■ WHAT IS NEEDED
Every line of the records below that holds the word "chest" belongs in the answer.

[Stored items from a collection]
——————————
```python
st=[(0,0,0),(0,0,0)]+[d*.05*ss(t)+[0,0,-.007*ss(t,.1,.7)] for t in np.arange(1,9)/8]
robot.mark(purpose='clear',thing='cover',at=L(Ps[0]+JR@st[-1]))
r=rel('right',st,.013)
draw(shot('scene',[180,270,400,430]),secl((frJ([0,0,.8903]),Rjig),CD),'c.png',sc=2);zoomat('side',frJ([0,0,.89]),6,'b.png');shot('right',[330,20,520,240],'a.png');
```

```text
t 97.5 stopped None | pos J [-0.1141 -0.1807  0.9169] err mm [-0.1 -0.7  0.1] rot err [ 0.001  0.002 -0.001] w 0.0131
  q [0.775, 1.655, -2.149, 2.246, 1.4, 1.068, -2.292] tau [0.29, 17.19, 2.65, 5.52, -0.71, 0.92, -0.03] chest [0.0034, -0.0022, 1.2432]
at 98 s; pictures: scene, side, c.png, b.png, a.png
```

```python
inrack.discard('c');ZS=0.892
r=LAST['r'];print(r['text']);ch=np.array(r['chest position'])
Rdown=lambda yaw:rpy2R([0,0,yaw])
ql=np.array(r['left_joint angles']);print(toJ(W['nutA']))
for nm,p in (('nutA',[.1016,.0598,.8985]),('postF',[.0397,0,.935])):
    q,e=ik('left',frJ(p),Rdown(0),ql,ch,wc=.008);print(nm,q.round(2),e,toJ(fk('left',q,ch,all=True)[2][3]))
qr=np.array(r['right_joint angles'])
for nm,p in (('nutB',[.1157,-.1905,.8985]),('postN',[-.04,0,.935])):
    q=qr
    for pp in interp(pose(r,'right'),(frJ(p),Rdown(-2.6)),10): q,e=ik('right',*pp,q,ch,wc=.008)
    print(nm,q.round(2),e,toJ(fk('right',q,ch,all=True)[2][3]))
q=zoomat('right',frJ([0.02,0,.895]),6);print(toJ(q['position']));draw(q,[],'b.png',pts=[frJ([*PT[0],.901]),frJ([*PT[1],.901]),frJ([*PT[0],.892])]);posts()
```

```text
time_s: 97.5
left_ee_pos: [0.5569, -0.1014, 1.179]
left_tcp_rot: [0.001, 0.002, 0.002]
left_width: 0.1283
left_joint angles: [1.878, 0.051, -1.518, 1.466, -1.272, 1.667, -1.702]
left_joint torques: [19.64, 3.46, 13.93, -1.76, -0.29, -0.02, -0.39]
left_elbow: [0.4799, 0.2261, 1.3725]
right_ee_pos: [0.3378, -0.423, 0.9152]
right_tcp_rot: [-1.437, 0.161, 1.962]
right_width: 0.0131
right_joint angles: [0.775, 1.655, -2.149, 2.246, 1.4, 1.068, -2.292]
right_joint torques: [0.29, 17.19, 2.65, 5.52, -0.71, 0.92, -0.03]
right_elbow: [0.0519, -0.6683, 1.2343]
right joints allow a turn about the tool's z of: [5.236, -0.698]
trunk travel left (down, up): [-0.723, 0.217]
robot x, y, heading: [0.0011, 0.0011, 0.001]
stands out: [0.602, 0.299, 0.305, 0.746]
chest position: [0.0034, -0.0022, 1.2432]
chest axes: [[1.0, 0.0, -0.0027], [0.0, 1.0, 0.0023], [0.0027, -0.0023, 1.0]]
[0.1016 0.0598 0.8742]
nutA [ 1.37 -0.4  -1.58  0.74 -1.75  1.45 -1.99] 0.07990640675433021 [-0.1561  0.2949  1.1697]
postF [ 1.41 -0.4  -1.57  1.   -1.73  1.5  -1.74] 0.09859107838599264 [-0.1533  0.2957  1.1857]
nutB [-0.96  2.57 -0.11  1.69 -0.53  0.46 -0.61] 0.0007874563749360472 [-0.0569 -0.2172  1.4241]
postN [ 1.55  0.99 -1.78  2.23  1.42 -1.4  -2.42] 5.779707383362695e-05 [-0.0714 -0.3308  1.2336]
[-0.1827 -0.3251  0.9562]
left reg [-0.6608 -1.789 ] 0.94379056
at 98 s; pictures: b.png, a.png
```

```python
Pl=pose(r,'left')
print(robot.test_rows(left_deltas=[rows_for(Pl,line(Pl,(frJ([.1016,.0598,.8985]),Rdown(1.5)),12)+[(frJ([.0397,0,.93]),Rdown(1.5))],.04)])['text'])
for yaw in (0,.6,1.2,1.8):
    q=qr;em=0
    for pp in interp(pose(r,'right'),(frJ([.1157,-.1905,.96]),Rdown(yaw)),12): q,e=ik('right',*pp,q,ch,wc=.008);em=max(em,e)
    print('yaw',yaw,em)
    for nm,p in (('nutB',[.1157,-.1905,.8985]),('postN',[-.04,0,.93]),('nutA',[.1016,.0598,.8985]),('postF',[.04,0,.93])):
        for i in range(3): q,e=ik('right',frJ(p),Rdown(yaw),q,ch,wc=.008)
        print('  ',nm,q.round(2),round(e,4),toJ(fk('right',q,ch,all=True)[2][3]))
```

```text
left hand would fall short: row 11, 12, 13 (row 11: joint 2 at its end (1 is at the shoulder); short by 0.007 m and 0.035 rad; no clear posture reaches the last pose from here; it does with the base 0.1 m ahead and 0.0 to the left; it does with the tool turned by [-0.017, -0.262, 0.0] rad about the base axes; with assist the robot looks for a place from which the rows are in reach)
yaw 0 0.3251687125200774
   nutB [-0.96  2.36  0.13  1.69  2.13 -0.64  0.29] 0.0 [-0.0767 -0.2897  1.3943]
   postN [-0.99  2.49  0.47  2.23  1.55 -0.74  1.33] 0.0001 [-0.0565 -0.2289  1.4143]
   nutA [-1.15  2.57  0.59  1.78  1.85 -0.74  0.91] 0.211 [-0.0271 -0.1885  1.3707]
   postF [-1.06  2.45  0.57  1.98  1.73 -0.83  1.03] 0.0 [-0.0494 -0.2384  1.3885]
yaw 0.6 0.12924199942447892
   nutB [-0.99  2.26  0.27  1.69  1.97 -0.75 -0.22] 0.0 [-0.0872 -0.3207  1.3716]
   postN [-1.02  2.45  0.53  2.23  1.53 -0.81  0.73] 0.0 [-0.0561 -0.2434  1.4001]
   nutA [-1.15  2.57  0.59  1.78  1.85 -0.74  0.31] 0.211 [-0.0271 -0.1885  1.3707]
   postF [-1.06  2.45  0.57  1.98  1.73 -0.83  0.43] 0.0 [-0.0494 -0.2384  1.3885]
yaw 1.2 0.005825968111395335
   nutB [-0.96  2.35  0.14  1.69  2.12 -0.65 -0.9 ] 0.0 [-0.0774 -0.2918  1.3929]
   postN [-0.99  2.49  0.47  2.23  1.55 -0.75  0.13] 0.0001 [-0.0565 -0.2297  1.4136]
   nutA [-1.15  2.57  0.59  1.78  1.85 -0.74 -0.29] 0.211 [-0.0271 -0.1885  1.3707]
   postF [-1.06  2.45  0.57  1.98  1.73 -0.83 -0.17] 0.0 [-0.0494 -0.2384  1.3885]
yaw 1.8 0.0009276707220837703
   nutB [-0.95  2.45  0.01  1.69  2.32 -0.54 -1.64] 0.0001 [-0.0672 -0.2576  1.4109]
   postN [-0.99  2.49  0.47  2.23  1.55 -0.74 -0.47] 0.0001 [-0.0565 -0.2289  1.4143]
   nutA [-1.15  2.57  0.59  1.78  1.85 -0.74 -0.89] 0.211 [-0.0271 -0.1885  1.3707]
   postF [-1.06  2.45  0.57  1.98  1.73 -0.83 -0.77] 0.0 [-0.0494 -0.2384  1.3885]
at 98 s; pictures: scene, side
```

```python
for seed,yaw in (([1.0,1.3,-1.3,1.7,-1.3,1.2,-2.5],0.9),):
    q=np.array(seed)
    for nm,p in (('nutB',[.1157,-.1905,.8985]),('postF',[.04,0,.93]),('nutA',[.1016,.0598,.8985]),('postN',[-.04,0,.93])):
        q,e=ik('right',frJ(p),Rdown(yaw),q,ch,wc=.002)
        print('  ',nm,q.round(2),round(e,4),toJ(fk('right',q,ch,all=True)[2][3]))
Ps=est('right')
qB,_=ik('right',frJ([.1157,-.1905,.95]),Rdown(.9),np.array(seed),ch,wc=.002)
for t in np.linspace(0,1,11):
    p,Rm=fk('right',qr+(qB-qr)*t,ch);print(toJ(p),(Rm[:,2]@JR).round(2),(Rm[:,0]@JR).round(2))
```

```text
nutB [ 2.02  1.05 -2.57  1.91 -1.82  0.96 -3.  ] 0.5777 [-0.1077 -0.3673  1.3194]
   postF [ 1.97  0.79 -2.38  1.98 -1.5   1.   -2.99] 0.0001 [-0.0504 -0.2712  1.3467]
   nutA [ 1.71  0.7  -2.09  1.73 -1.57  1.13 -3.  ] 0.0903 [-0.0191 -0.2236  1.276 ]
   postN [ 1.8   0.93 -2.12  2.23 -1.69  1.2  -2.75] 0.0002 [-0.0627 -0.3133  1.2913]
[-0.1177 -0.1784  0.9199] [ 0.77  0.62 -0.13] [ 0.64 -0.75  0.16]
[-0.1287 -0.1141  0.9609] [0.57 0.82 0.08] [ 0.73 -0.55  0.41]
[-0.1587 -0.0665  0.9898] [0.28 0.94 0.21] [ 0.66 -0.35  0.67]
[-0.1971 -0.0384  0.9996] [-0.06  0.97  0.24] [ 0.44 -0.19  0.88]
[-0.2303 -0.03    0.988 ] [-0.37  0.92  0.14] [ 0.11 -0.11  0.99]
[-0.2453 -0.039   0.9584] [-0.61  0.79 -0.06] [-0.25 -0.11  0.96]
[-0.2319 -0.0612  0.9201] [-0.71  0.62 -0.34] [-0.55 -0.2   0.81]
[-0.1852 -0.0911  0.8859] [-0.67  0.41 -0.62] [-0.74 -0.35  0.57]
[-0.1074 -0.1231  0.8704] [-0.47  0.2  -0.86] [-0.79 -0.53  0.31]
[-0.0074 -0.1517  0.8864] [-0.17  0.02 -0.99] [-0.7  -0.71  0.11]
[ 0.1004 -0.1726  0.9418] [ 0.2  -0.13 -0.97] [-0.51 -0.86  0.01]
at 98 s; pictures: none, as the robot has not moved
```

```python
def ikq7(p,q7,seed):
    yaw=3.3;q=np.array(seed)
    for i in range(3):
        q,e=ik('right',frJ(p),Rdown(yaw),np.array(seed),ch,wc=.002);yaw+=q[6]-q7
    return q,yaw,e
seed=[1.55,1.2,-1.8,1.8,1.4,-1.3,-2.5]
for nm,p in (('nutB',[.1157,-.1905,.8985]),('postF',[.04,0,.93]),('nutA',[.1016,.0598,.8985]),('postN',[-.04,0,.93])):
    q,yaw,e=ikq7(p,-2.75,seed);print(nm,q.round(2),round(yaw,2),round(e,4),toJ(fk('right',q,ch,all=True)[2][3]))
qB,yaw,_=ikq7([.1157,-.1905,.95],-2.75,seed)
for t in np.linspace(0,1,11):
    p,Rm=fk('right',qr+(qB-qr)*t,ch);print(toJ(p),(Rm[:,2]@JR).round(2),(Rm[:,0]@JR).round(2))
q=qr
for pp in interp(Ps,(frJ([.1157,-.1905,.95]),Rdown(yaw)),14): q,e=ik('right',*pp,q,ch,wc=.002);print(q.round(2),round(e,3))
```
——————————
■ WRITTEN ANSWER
  q [0.775, 1.655, -2.149, 2.246, 1.4, 1.068, -2.292] tau [0.29, 17.19, 2.65, 5.52, -0.71, 0.92, -0.03] chest [0.0034, -0.0022, 1.2432]
r=LAST['r'];print(r['text']);ch=np.array(r['chest position'])
chest position: [0.0034, -0.0022, 1.2432]
chest axes: [[1.0, 0.0, -0.0027], [0.0, 1.0, 0.0023], [0.0027, -0.0023, 1.0]]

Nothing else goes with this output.